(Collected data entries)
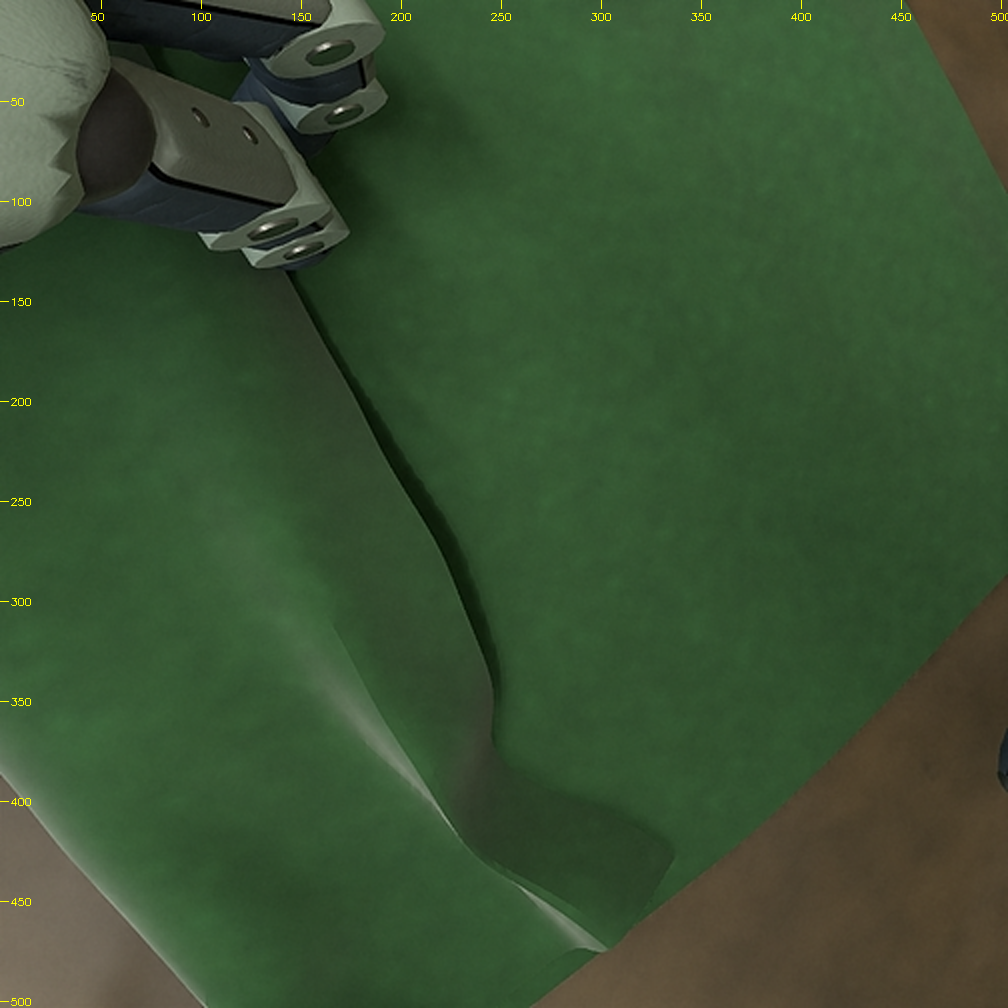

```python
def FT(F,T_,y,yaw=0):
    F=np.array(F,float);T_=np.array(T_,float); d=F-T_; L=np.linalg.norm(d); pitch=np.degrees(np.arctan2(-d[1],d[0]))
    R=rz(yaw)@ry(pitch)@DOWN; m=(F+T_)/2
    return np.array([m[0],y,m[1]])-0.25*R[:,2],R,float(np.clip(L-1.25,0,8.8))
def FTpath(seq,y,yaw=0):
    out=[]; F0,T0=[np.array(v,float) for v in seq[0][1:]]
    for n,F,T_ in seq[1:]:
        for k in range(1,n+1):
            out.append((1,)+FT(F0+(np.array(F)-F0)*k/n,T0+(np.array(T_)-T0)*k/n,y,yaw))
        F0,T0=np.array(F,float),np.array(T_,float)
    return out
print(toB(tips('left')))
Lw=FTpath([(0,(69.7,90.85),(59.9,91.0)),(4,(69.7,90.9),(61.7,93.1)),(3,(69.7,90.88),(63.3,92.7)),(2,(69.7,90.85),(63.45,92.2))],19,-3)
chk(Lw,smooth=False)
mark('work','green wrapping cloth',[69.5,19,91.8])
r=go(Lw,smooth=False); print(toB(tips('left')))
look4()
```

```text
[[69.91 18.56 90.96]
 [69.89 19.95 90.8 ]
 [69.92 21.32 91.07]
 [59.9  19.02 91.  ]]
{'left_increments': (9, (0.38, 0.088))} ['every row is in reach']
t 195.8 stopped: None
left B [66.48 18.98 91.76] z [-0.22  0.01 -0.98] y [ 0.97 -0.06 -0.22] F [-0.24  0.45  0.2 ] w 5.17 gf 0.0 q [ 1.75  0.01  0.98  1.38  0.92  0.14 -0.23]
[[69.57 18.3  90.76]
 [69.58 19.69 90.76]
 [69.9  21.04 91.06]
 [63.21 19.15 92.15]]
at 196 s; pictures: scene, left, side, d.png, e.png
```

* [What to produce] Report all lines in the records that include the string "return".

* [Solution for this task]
    return np.array([m[0],y,m[1]])-0.25*R[:,2],R,float(np.clip(L-1.25,0,8.8))
    return out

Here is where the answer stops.